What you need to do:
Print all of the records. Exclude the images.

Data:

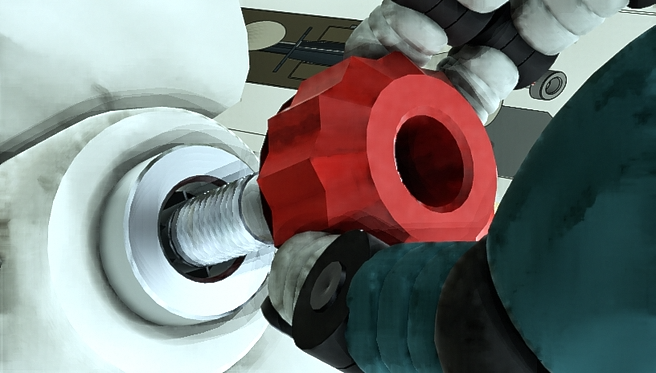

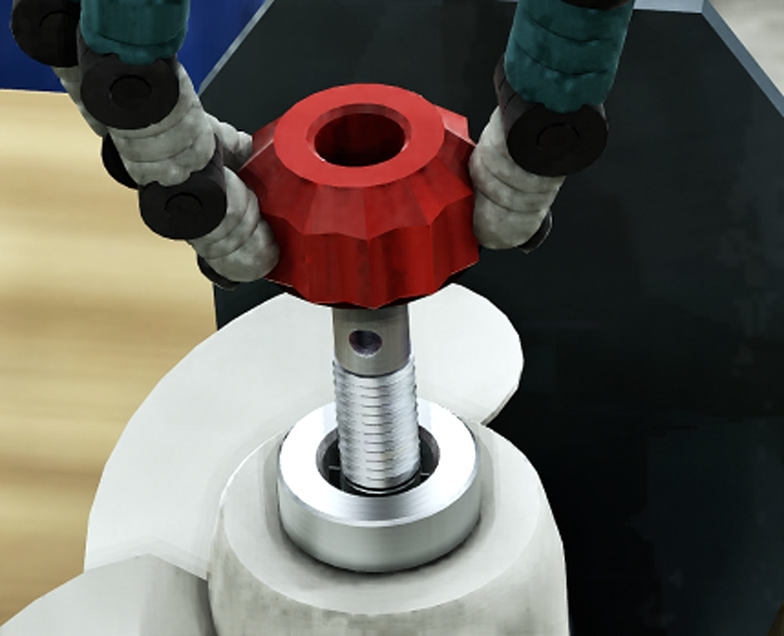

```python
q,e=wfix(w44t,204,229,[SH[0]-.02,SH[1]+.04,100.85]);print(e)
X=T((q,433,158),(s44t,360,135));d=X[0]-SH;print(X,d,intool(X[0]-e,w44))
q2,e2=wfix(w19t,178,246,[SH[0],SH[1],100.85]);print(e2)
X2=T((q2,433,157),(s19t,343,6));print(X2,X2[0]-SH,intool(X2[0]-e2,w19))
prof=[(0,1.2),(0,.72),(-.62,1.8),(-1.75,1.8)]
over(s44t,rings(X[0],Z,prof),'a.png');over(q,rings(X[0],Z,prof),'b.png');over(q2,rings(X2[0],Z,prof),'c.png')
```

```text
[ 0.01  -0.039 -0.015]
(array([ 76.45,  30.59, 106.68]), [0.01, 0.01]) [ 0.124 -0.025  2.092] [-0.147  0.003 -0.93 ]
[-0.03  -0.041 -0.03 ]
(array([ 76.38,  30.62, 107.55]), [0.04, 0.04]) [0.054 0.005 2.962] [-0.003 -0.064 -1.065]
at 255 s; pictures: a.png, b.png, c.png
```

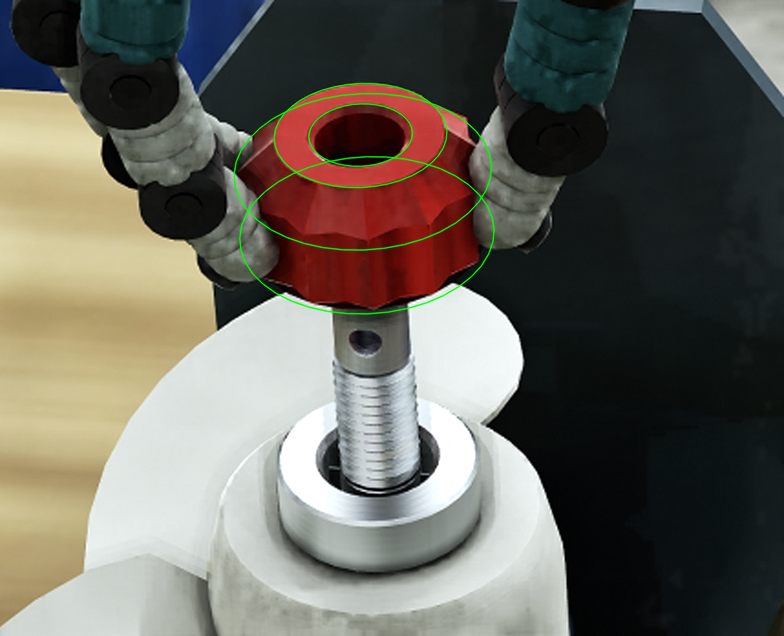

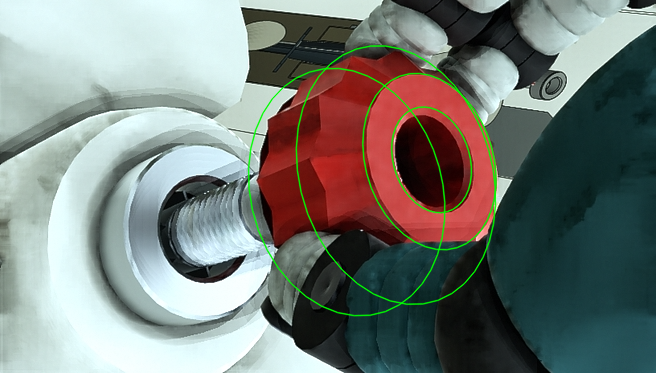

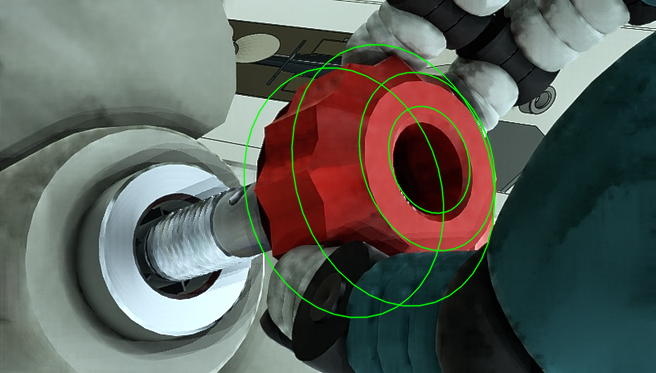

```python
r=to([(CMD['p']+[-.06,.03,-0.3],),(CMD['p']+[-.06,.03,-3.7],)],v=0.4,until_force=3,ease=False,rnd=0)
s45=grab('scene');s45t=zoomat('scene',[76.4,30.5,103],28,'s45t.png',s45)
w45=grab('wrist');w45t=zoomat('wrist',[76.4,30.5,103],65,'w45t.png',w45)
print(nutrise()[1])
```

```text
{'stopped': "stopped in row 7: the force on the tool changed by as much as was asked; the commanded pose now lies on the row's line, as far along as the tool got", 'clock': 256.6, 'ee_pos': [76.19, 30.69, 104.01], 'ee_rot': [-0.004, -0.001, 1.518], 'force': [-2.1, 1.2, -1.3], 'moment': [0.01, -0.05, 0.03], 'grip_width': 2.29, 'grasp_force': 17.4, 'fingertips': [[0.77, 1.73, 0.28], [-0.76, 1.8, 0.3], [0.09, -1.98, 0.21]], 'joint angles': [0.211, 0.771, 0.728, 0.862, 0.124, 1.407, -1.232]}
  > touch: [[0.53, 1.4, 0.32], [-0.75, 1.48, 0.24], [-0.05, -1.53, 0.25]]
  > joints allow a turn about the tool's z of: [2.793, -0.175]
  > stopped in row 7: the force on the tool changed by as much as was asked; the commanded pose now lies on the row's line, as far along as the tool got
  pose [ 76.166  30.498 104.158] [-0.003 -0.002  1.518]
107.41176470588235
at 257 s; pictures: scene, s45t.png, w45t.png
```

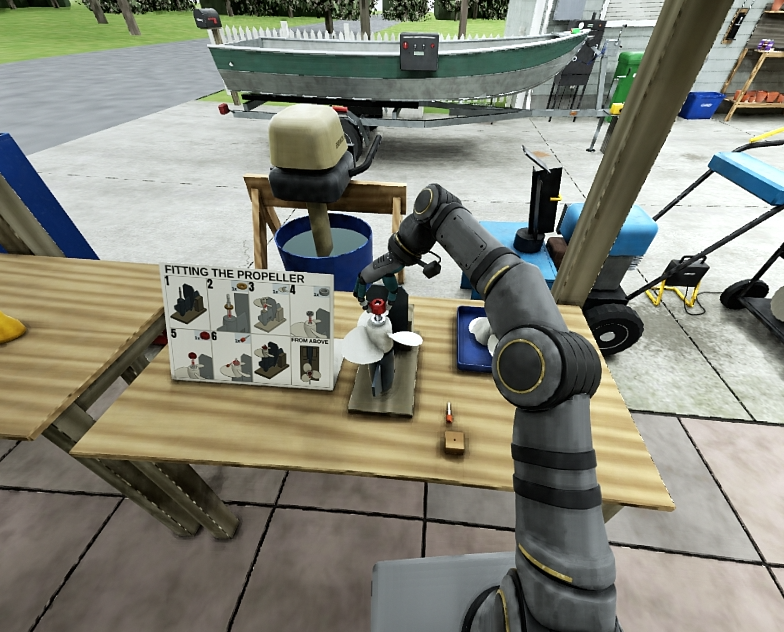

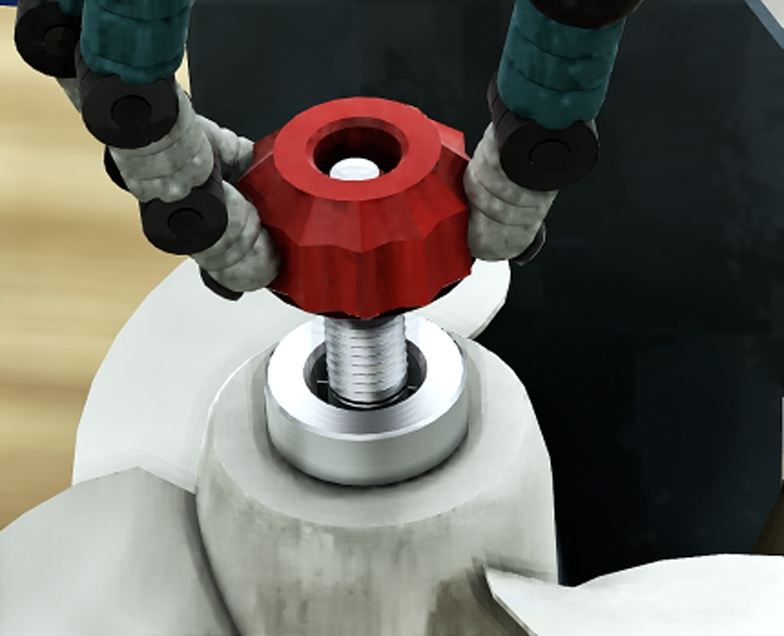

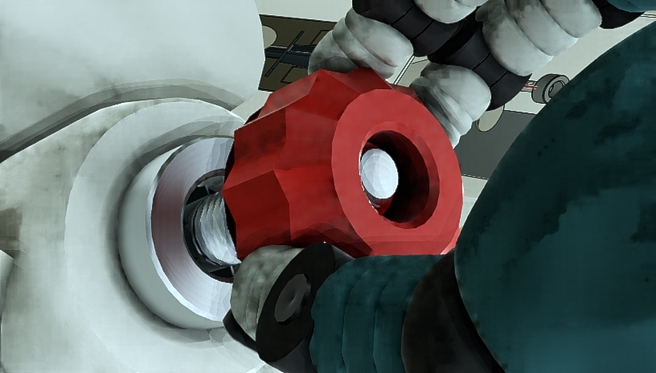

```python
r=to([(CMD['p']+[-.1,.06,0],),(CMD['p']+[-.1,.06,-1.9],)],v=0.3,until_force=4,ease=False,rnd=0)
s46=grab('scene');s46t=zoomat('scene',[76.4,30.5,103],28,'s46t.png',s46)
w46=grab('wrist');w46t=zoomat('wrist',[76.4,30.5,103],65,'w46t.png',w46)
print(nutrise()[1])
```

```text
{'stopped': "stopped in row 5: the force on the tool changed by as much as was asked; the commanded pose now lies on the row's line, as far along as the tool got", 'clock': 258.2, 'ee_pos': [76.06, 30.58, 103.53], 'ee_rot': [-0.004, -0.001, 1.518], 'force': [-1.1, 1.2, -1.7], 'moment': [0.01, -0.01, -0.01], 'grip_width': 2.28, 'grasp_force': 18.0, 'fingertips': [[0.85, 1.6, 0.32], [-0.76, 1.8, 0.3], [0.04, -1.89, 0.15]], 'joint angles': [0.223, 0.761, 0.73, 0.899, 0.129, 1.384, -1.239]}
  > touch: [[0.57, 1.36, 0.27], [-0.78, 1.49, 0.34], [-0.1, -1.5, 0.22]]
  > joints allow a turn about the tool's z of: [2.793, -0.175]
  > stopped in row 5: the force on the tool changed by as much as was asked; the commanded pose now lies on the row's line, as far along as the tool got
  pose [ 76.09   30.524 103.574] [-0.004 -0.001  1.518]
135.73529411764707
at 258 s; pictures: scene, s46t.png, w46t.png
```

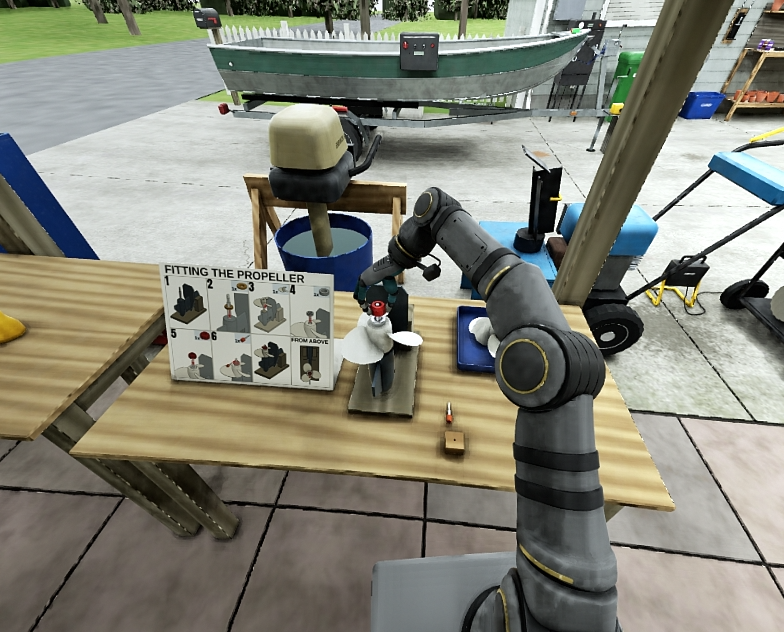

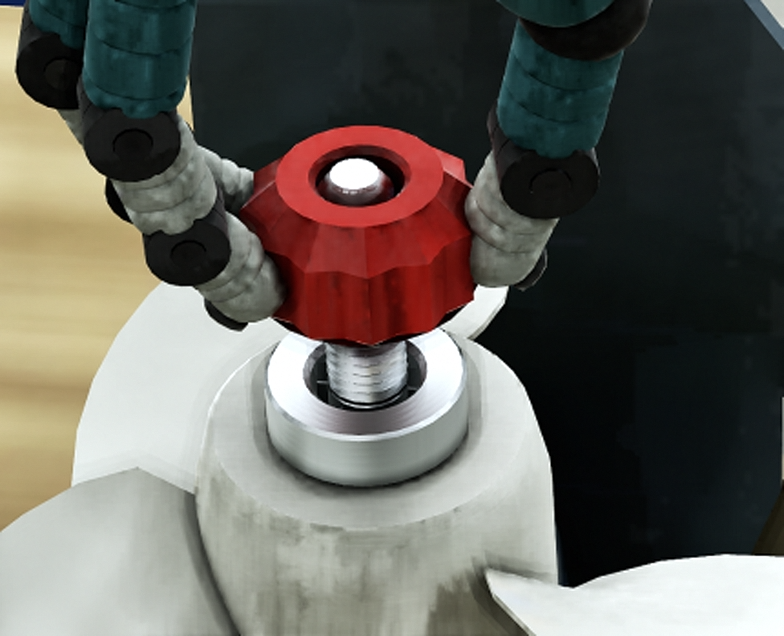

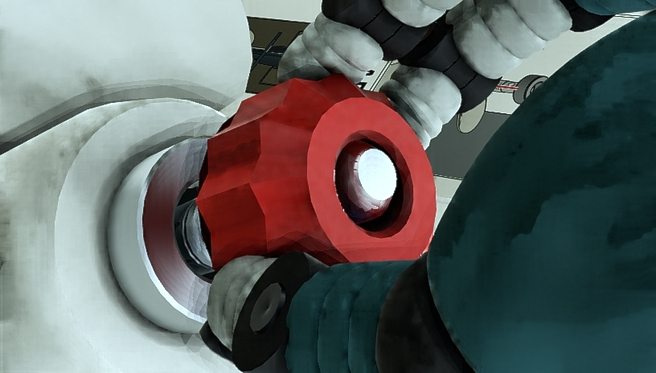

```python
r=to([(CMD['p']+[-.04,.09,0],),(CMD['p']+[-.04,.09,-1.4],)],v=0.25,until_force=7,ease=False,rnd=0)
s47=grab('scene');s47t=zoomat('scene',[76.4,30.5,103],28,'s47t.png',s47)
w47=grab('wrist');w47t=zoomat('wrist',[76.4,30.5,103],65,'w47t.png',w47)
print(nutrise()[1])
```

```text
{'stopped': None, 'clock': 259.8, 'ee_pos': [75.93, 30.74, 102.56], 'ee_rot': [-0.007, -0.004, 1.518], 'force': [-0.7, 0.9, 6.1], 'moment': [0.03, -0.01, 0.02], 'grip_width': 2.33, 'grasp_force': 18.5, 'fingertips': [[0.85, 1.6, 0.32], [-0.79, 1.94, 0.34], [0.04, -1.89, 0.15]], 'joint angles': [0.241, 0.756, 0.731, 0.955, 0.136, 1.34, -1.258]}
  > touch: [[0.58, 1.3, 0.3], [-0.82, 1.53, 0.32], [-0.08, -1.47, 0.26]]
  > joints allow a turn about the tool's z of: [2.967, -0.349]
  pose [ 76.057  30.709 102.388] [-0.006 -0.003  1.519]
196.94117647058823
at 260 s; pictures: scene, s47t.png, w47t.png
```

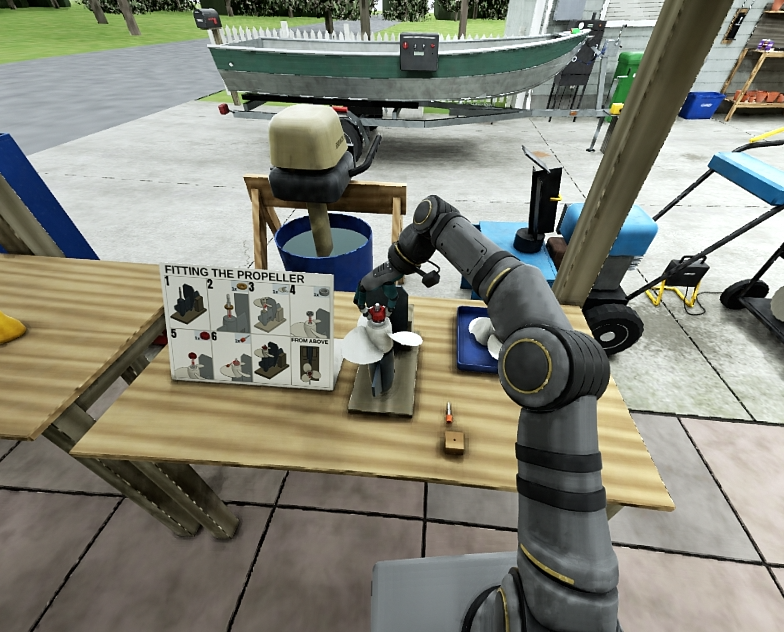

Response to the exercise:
```python
q,e=wfix(w44t,204,229,[SH[0]-.02,SH[1]+.04,100.85]);print(e)
X=T((q,433,158),(s44t,360,135));d=X[0]-SH;print(X,d,intool(X[0]-e,w44))
q2,e2=wfix(w19t,178,246,[SH[0],SH[1],100.85]);print(e2)
X2=T((q2,433,157),(s19t,343,6));print(X2,X2[0]-SH,intool(X2[0]-e2,w19))
prof=[(0,1.2),(0,.72),(-.62,1.8),(-1.75,1.8)]
over(s44t,rings(X[0],Z,prof),'a.png');over(q,rings(X[0],Z,prof),'b.png');over(q2,rings(X2[0],Z,prof),'c.png')
```

```text
[ 0.01  -0.039 -0.015]
(array([ 76.45,  30.59, 106.68]), [0.01, 0.01]) [ 0.124 -0.025  2.092] [-0.147  0.003 -0.93 ]
[-0.03  -0.041 -0.03 ]
(array([ 76.38,  30.62, 107.55]), [0.04, 0.04]) [0.054 0.005 2.962] [-0.003 -0.064 -1.065]
at 255 s; pictures: a.png, b.png, c.png
```




```python
r=to([(CMD['p']+[-.06,.03,-0.3],),(CMD['p']+[-.06,.03,-3.7],)],v=0.4,until_force=3,ease=False,rnd=0)
s45=grab('scene');s45t=zoomat('scene',[76.4,30.5,103],28,'s45t.png',s45)
w45=grab('wrist');w45t=zoomat('wrist',[76.4,30.5,103],65,'w45t.png',w45)
print(nutrise()[1])
```

```text
{'stopped': "stopped in row 7: the force on the tool changed by as much as was asked; the commanded pose now lies on the row's line, as far along as the tool got", 'clock': 256.6, 'ee_pos': [76.19, 30.69, 104.01], 'ee_rot': [-0.004, -0.001, 1.518], 'force': [-2.1, 1.2, -1.3], 'moment': [0.01, -0.05, 0.03], 'grip_width': 2.29, 'grasp_force': 17.4, 'fingertips': [[0.77, 1.73, 0.28], [-0.76, 1.8, 0.3], [0.09, -1.98, 0.21]], 'joint angles': [0.211, 0.771, 0.728, 0.862, 0.124, 1.407, -1.232]}
  > touch: [[0.53, 1.4, 0.32], [-0.75, 1.48, 0.24], [-0.05, -1.53, 0.25]]
  > joints allow a turn about the tool's z of: [2.793, -0.175]
  > stopped in row 7: the force on the tool changed by as much as was asked; the commanded pose now lies on the row's line, as far along as the tool got
  pose [ 76.166  30.498 104.158] [-0.003 -0.002  1.518]
107.41176470588235
at 257 s; pictures: scene, s45t.png, w45t.png
```




```python
r=to([(CMD['p']+[-.1,.06,0],),(CMD['p']+[-.1,.06,-1.9],)],v=0.3,until_force=4,ease=False,rnd=0)
s46=grab('scene');s46t=zoomat('scene',[76.4,30.5,103],28,'s46t.png',s46)
w46=grab('wrist');w46t=zoomat('wrist',[76.4,30.5,103],65,'w46t.png',w46)
print(nutrise()[1])
```

```text
{'stopped': "stopped in row 5: the force on the tool changed by as much as was asked; the commanded pose now lies on the row's line, as far along as the tool got", 'clock': 258.2, 'ee_pos': [76.06, 30.58, 103.53], 'ee_rot': [-0.004, -0.001, 1.518], 'force': [-1.1, 1.2, -1.7], 'moment': [0.01, -0.01, -0.01], 'grip_width': 2.28, 'grasp_force': 18.0, 'fingertips': [[0.85, 1.6, 0.32], [-0.76, 1.8, 0.3], [0.04, -1.89, 0.15]], 'joint angles': [0.223, 0.761, 0.73, 0.899, 0.129, 1.384, -1.239]}
  > touch: [[0.57, 1.36, 0.27], [-0.78, 1.49, 0.34], [-0.1, -1.5, 0.22]]
  > joints allow a turn about the tool's z of: [2.793, -0.175]
  > stopped in row 5: the force on the tool changed by as much as was asked; the commanded pose now lies on the row's line, as far along as the tool got
  pose [ 76.09   30.524 103.574] [-0.004 -0.001  1.518]
135.73529411764707
at 258 s; pictures: scene, s46t.png, w46t.png
```




```python
r=to([(CMD['p']+[-.04,.09,0],),(CMD['p']+[-.04,.09,-1.4],)],v=0.25,until_force=7,ease=False,rnd=0)
s47=grab('scene');s47t=zoomat('scene',[76.4,30.5,103],28,'s47t.png',s47)
w47=grab('wrist');w47t=zoomat('wrist',[76.4,30.5,103],65,'w47t.png',w47)
print(nutrise()[1])
```

```text
{'stopped': None, 'clock': 259.8, 'ee_pos': [75.93, 30.74, 102.56], 'ee_rot': [-0.007, -0.004, 1.518], 'force': [-0.7, 0.9, 6.1], 'moment': [0.03, -0.01, 0.02], 'grip_width': 2.33, 'grasp_force': 18.5, 'fingertips': [[0.85, 1.6, 0.32], [-0.79, 1.94, 0.34], [0.04, -1.89, 0.15]], 'joint angles': [0.241, 0.756, 0.731, 0.955, 0.136, 1.34, -1.258]}
  > touch: [[0.58, 1.3, 0.3], [-0.82, 1.53, 0.32], [-0.08, -1.47, 0.26]]
  > joints allow a turn about the tool's z of: [2.967, -0.349]
  pose [ 76.057  30.709 102.388] [-0.006 -0.003  1.519]
196.94117647058823
at 260 s; pictures: scene, s47t.png, w47t.png
```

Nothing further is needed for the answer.